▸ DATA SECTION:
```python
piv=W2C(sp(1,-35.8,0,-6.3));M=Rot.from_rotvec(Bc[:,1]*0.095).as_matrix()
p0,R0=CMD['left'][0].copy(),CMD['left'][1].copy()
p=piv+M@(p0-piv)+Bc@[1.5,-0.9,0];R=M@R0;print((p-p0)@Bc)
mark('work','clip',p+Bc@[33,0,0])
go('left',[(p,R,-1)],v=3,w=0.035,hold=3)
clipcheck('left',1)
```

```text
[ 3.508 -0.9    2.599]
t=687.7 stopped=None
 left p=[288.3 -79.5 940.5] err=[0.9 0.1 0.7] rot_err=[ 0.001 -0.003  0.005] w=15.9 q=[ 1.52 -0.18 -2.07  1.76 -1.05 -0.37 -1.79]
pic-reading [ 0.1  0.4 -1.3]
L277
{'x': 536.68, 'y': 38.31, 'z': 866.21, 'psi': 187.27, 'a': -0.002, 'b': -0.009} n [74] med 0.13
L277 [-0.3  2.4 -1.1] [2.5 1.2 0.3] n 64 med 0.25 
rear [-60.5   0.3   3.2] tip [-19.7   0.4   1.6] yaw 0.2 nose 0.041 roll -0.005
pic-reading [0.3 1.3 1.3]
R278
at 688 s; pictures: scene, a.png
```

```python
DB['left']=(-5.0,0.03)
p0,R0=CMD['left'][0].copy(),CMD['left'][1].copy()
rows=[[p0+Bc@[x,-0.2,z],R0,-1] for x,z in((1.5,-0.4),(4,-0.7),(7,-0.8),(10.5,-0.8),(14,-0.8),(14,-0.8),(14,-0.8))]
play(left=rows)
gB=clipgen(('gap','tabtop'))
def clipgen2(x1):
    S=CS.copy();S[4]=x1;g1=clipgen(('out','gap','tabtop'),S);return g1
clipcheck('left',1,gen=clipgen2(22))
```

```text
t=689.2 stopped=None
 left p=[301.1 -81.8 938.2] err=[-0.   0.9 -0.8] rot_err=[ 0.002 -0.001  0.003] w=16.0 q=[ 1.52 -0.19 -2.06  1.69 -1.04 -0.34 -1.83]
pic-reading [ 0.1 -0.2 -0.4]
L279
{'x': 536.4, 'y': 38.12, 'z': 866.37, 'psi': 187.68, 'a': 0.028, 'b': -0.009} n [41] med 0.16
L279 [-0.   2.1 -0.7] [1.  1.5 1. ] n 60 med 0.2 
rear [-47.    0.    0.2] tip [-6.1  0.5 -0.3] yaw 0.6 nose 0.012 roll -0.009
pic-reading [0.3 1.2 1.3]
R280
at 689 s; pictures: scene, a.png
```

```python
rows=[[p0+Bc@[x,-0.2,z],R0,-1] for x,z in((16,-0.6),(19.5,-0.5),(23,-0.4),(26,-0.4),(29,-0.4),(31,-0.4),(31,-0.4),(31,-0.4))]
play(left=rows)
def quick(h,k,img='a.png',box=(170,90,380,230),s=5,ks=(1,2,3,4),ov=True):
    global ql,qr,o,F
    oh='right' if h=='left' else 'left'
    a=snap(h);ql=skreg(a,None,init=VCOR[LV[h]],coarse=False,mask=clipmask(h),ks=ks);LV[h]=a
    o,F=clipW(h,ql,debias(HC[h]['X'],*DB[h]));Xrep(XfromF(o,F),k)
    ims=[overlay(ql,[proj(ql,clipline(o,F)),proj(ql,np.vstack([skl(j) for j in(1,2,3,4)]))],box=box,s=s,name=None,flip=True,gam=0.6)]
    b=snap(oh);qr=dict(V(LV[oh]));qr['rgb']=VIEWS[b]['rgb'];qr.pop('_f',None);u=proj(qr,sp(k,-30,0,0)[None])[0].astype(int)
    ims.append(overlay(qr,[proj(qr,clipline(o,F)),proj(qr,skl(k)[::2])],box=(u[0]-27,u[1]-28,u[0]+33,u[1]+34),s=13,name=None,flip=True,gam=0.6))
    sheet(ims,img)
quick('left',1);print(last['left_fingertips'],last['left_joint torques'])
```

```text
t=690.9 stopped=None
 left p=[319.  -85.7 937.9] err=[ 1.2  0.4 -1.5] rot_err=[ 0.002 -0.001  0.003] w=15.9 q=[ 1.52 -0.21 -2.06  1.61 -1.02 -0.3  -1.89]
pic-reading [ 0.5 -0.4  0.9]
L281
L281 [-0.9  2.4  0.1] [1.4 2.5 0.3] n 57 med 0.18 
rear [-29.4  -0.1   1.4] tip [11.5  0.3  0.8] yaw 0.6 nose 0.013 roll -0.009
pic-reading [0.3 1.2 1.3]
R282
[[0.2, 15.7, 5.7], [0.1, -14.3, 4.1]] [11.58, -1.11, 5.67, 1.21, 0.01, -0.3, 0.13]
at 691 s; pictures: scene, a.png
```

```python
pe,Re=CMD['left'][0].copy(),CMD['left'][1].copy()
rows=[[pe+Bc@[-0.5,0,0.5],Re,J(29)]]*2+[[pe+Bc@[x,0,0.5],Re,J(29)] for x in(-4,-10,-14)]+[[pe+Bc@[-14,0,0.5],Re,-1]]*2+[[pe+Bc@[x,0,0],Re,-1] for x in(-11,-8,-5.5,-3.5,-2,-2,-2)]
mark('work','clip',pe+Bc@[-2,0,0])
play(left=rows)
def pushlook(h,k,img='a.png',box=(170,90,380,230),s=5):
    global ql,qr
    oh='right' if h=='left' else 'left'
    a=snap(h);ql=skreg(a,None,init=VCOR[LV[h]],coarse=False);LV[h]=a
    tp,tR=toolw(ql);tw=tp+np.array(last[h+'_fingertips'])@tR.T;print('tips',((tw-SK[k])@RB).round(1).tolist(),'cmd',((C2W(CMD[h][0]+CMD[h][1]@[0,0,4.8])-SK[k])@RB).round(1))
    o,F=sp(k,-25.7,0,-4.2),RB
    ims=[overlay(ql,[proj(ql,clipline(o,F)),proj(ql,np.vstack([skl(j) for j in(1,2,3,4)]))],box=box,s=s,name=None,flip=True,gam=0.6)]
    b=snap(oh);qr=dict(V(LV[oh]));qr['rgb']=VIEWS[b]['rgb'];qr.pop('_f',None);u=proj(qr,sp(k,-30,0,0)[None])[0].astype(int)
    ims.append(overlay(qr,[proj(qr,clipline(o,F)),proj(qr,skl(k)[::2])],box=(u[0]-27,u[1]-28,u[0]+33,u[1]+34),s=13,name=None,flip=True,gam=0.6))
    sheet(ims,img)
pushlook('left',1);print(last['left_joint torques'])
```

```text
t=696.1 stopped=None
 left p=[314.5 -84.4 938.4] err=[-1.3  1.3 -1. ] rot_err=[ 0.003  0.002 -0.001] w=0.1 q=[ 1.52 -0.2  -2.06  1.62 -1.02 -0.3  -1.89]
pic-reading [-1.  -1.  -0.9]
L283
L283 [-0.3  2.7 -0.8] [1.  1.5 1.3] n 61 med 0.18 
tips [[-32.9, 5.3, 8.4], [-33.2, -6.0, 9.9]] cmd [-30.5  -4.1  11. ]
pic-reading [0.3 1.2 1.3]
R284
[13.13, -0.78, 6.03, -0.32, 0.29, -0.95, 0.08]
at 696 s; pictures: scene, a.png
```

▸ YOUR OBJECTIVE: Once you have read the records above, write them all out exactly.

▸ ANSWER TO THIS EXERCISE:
```python
piv=W2C(sp(1,-35.8,0,-6.3));M=Rot.from_rotvec(Bc[:,1]*0.095).as_matrix()
p0,R0=CMD['left'][0].copy(),CMD['left'][1].copy()
p=piv+M@(p0-piv)+Bc@[1.5,-0.9,0];R=M@R0;print((p-p0)@Bc)
mark('work','clip',p+Bc@[33,0,0])
go('left',[(p,R,-1)],v=3,w=0.035,hold=3)
clipcheck('left',1)
```

```text
[ 3.508 -0.9    2.599]
t=687.7 stopped=None
 left p=[288.3 -79.5 940.5] err=[0.9 0.1 0.7] rot_err=[ 0.001 -0.003  0.005] w=15.9 q=[ 1.52 -0.18 -2.07  1.76 -1.05 -0.37 -1.79]
pic-reading [ 0.1  0.4 -1.3]
L277
{'x': 536.68, 'y': 38.31, 'z': 866.21, 'psi': 187.27, 'a': -0.002, 'b': -0.009} n [74] med 0.13
L277 [-0.3  2.4 -1.1] [2.5 1.2 0.3] n 64 med 0.25 
rear [-60.5   0.3   3.2] tip [-19.7   0.4   1.6] yaw 0.2 nose 0.041 roll -0.005
pic-reading [0.3 1.3 1.3]
R278
at 688 s; pictures: scene, a.png
```

```python
DB['left']=(-5.0,0.03)
p0,R0=CMD['left'][0].copy(),CMD['left'][1].copy()
rows=[[p0+Bc@[x,-0.2,z],R0,-1] for x,z in((1.5,-0.4),(4,-0.7),(7,-0.8),(10.5,-0.8),(14,-0.8),(14,-0.8),(14,-0.8))]
play(left=rows)
gB=clipgen(('gap','tabtop'))
def clipgen2(x1):
    S=CS.copy();S[4]=x1;g1=clipgen(('out','gap','tabtop'),S);return g1
clipcheck('left',1,gen=clipgen2(22))
```

```text
t=689.2 stopped=None
 left p=[301.1 -81.8 938.2] err=[-0.   0.9 -0.8] rot_err=[ 0.002 -0.001  0.003] w=16.0 q=[ 1.52 -0.19 -2.06  1.69 -1.04 -0.34 -1.83]
pic-reading [ 0.1 -0.2 -0.4]
L279
{'x': 536.4, 'y': 38.12, 'z': 866.37, 'psi': 187.68, 'a': 0.028, 'b': -0.009} n [41] med 0.16
L279 [-0.   2.1 -0.7] [1.  1.5 1. ] n 60 med 0.2 
rear [-47.    0.    0.2] tip [-6.1  0.5 -0.3] yaw 0.6 nose 0.012 roll -0.009
pic-reading [0.3 1.2 1.3]
R280
at 689 s; pictures: scene, a.png
```

```python
rows=[[p0+Bc@[x,-0.2,z],R0,-1] for x,z in((16,-0.6),(19.5,-0.5),(23,-0.4),(26,-0.4),(29,-0.4),(31,-0.4),(31,-0.4),(31,-0.4))]
play(left=rows)
def quick(h,k,img='a.png',box=(170,90,380,230),s=5,ks=(1,2,3,4),ov=True):
    global ql,qr,o,F
    oh='right' if h=='left' else 'left'
    a=snap(h);ql=skreg(a,None,init=VCOR[LV[h]],coarse=False,mask=clipmask(h),ks=ks);LV[h]=a
    o,F=clipW(h,ql,debias(HC[h]['X'],*DB[h]));Xrep(XfromF(o,F),k)
    ims=[overlay(ql,[proj(ql,clipline(o,F)),proj(ql,np.vstack([skl(j) for j in(1,2,3,4)]))],box=box,s=s,name=None,flip=True,gam=0.6)]
    b=snap(oh);qr=dict(V(LV[oh]));qr['rgb']=VIEWS[b]['rgb'];qr.pop('_f',None);u=proj(qr,sp(k,-30,0,0)[None])[0].astype(int)
    ims.append(overlay(qr,[proj(qr,clipline(o,F)),proj(qr,skl(k)[::2])],box=(u[0]-27,u[1]-28,u[0]+33,u[1]+34),s=13,name=None,flip=True,gam=0.6))
    sheet(ims,img)
quick('left',1);print(last['left_fingertips'],last['left_joint torques'])
```

```text
t=690.9 stopped=None
 left p=[319.  -85.7 937.9] err=[ 1.2  0.4 -1.5] rot_err=[ 0.002 -0.001  0.003] w=15.9 q=[ 1.52 -0.21 -2.06  1.61 -1.02 -0.3  -1.89]
pic-reading [ 0.5 -0.4  0.9]
L281
L281 [-0.9  2.4  0.1] [1.4 2.5 0.3] n 57 med 0.18 
rear [-29.4  -0.1   1.4] tip [11.5  0.3  0.8] yaw 0.6 nose 0.013 roll -0.009
pic-reading [0.3 1.2 1.3]
R282
[[0.2, 15.7, 5.7], [0.1, -14.3, 4.1]] [11.58, -1.11, 5.67, 1.21, 0.01, -0.3, 0.13]
at 691 s; pictures: scene, a.png
```

```python
pe,Re=CMD['left'][0].copy(),CMD['left'][1].copy()
rows=[[pe+Bc@[-0.5,0,0.5],Re,J(29)]]*2+[[pe+Bc@[x,0,0.5],Re,J(29)] for x in(-4,-10,-14)]+[[pe+Bc@[-14,0,0.5],Re,-1]]*2+[[pe+Bc@[x,0,0],Re,-1] for x in(-11,-8,-5.5,-3.5,-2,-2,-2)]
mark('work','clip',pe+Bc@[-2,0,0])
play(left=rows)
def pushlook(h,k,img='a.png',box=(170,90,380,230),s=5):
    global ql,qr
    oh='right' if h=='left' else 'left'
    a=snap(h);ql=skreg(a,None,init=VCOR[LV[h]],coarse=False);LV[h]=a
    tp,tR=toolw(ql);tw=tp+np.array(last[h+'_fingertips'])@tR.T;print('tips',((tw-SK[k])@RB).round(1).tolist(),'cmd',((C2W(CMD[h][0]+CMD[h][1]@[0,0,4.8])-SK[k])@RB).round(1))
    o,F=sp(k,-25.7,0,-4.2),RB
    ims=[overlay(ql,[proj(ql,clipline(o,F)),proj(ql,np.vstack([skl(j) for j in(1,2,3,4)]))],box=box,s=s,name=None,flip=True,gam=0.6)]
    b=snap(oh);qr=dict(V(LV[oh]));qr['rgb']=VIEWS[b]['rgb'];qr.pop('_f',None);u=proj(qr,sp(k,-30,0,0)[None])[0].astype(int)
    ims.append(overlay(qr,[proj(qr,clipline(o,F)),proj(qr,skl(k)[::2])],box=(u[0]-27,u[1]-28,u[0]+33,u[1]+34),s=13,name=None,flip=True,gam=0.6))
    sheet(ims,img)
pushlook('left',1);print(last['left_joint torques'])
```

```text
t=696.1 stopped=None
 left p=[314.5 -84.4 938.4] err=[-1.3  1.3 -1. ] rot_err=[ 0.003  0.002 -0.001] w=0.1 q=[ 1.52 -0.2  -2.06  1.62 -1.02 -0.3  -1.89]
pic-reading [-1.  -1.  -0.9]
L283
L283 [-0.3  2.7 -0.8] [1.  1.5 1.3] n 61 med 0.18 
tips [[-32.9, 5.3, 8.4], [-33.2, -6.0, 9.9]] cmd [-30.5  -4.1  11. ]
pic-reading [0.3 1.2 1.3]
R284
[13.13, -0.78, 6.03, -0.32, 0.29, -0.95, 0.08]
at 696 s; pictures: scene, a.png
```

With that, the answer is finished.